Knowing many people are put off by the idea of looking through the racks in charity shops so she came up with the idea, Minti rejuvenates old clothes with its upcycling service, something that is proving especially popular.
Clients will come to Laura who will work on a design and turn them into a unique piece while producing ‘zero waste’.
“When they see me doing an upcycle or see me changing something into something new, people think, ‘God, I could do that with so much in my wardrobe that I don’t need to buy new’.
“If they can’t buy new, people want something that’s new so why not let people refresh the garments they already have and again give them a longer life? Having new pieces without having to produce anything new is my aim basically.”
The designer will also be starting workshops and classes to teach others how to upcycle and rework old clothes.

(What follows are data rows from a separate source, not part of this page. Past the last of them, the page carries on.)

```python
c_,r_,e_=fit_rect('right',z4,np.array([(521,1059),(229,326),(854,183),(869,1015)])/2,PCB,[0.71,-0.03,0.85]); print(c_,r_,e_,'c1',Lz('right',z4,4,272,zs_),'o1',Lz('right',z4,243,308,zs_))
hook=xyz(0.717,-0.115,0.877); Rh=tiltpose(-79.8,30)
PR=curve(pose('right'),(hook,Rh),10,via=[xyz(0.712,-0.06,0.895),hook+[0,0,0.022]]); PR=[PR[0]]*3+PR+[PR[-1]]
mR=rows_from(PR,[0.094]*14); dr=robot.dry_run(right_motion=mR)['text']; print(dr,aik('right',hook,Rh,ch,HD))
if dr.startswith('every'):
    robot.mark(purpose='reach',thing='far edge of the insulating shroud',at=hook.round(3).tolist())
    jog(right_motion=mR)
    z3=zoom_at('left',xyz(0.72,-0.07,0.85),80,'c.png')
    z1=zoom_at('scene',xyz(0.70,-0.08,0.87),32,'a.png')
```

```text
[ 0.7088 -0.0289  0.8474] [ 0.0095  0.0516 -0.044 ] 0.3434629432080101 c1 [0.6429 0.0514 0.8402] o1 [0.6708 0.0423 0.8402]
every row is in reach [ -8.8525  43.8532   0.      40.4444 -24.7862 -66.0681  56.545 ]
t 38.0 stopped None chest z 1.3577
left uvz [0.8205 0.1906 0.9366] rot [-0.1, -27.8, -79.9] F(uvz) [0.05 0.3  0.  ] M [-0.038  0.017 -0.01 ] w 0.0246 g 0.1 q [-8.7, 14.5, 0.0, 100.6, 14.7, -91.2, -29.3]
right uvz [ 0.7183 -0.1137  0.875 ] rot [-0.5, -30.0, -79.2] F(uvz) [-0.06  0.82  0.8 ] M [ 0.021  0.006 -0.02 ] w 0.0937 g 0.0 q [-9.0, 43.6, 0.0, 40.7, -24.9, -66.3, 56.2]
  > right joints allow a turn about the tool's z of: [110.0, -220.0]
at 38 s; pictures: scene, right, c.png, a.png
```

Losing her London job was a misfortune that Egan turned into a chance for change.
“I lived in Hackney for two years, working as a designer over there. I loved it, London is mad.
“With the whole Covid thing, the company I was working for just couldn’t keep employees on and I lost my job. We had planned to move back to Ireland at some point in the next two years but with the whole Covid thing, we kind of thought, ‘You know what? Better to be safe at home than to be kind of stuck somewhere without a job’. It’s worked out well anyway.”